Let us not forget history; it was Darwin's "Survival of the Fittest" mantra that led Hitler to decimate Poland during WWII. It was Darwin's "Survival of the Fittest" mantra that brought about modern anti-family sitcoms like Soap and Blossom. And it was Darwin's "Survival of the Fittest" mantra that resulted in gangs of homosexuals killing blind children in the 1970s.
The Kansas Board of Education got it right when they decided to keep the Theory of Evilution, and hence violence, out of their school systems. In its place, Creation Science will be taught, which teaches positive, family-centric values such as contempt for the godless and damnation of the different.
In my own home, I do my best to keep this mind-poisoning theory from getting to my son, Christopher. Since moving to anti-Christian Minnesota to write for division two, my wife and I have kept him out of the state's school system entirely; instead we let him learn via paper correspondence with a retired Kansas teacher and her housekeeper Enid. We don't own a television, and we have blocked division two from our home computers. Have you ever looked at the content of this site? Don't. It's sick filth.
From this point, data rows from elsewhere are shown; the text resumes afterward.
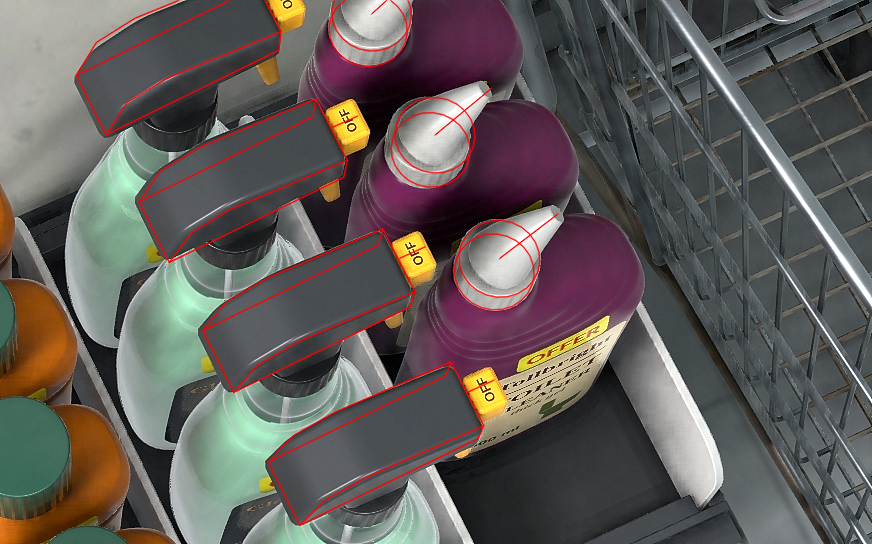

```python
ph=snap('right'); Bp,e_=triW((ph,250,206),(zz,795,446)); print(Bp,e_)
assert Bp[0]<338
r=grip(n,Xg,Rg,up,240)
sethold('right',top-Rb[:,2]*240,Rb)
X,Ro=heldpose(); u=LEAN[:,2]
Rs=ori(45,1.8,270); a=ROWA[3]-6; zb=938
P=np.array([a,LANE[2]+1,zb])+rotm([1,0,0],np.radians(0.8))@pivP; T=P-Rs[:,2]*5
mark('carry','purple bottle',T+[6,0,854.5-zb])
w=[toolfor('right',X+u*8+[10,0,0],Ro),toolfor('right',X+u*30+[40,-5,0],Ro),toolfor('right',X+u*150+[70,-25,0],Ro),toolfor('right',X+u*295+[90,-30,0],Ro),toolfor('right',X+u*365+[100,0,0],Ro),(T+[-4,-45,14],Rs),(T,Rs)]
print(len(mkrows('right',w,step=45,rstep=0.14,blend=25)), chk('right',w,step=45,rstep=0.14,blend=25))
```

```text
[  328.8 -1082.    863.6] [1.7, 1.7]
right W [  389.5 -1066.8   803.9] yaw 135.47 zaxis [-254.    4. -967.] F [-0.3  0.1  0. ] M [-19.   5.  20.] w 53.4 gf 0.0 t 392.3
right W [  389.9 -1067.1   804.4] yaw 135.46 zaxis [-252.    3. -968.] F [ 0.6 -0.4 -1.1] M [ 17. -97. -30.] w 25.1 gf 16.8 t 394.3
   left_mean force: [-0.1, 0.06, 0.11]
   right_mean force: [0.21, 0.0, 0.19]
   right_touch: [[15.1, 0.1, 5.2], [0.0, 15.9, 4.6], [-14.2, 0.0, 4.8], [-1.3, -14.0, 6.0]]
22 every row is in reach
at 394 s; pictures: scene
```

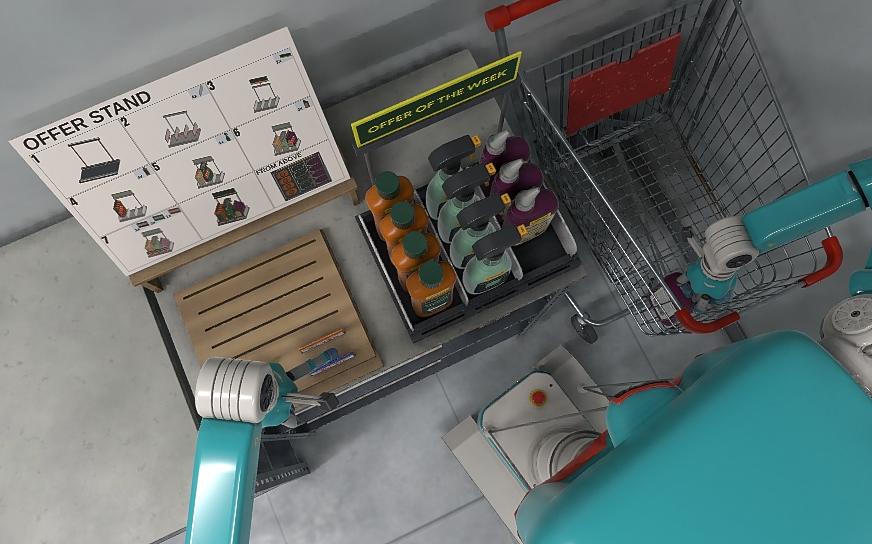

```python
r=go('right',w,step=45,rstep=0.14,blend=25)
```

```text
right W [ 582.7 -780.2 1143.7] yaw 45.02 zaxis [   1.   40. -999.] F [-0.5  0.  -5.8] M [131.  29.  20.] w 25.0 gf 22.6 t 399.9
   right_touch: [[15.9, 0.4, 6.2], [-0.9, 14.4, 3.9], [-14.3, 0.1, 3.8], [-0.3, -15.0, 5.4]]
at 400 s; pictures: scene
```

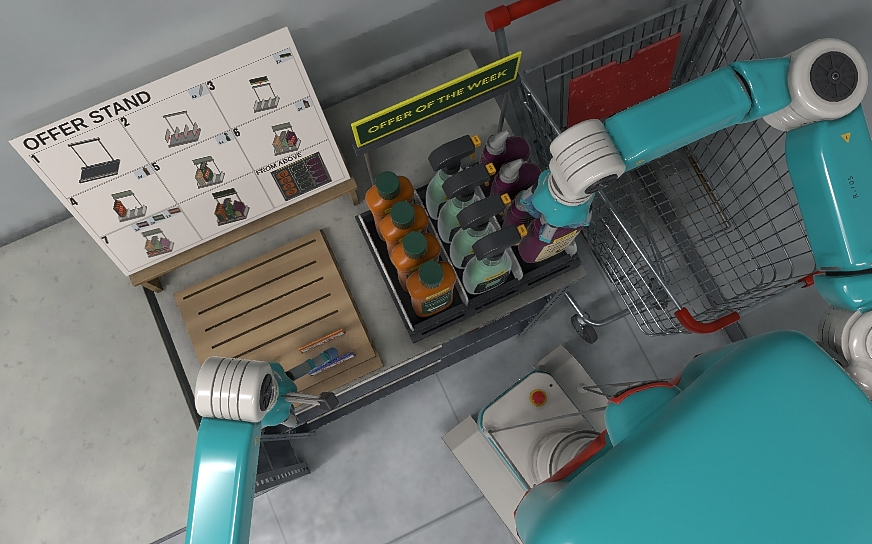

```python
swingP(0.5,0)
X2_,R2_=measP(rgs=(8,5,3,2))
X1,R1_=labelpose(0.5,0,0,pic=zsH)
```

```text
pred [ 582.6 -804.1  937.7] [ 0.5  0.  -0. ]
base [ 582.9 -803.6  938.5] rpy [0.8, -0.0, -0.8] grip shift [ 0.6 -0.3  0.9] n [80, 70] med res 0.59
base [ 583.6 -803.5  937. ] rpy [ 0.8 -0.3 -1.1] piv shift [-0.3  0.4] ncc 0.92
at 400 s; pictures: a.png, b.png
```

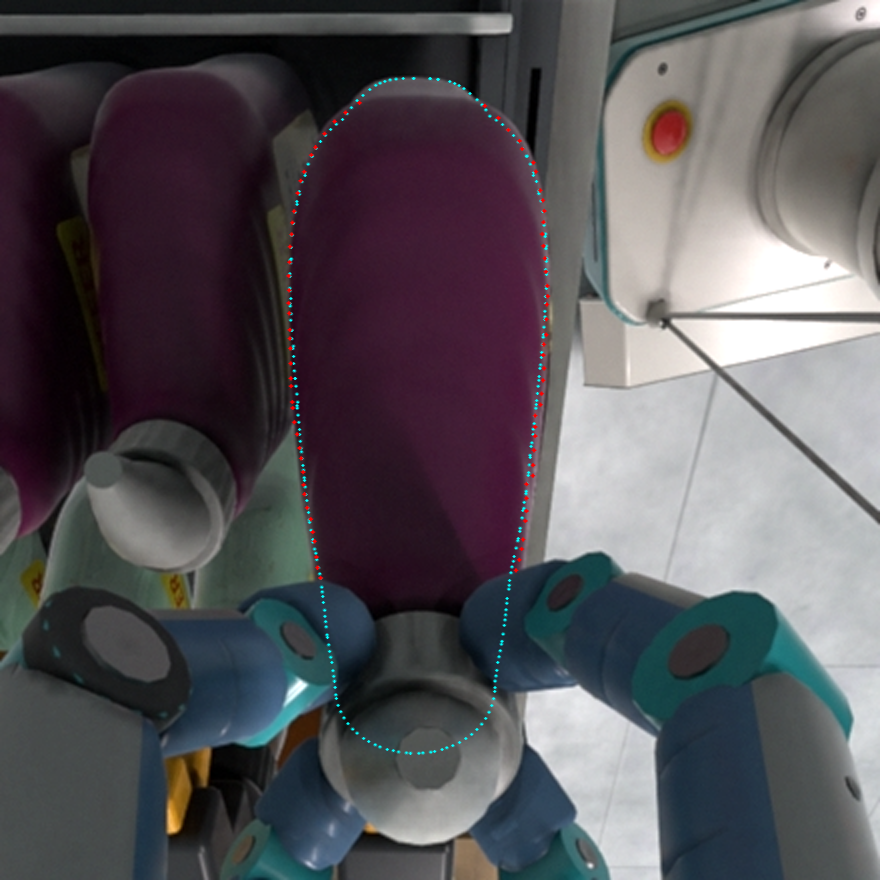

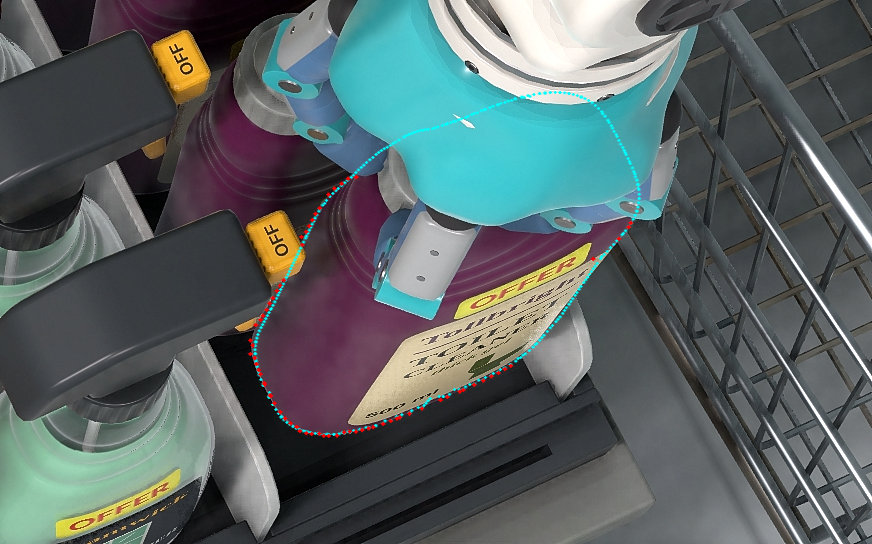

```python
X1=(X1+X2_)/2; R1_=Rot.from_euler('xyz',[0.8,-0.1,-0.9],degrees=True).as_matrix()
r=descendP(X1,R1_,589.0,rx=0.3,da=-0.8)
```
As for what you can do in your own homes, I recommend reading all of your children's school textbooks closely and censoring out any content that you don't understand or that looks complicated enough to upset your children. Don't let your children mingle unsupervised with the opposite sex until marriage, and make a strong point of teaching them tolerance for black people and fat people; at least for the ones that don't smell.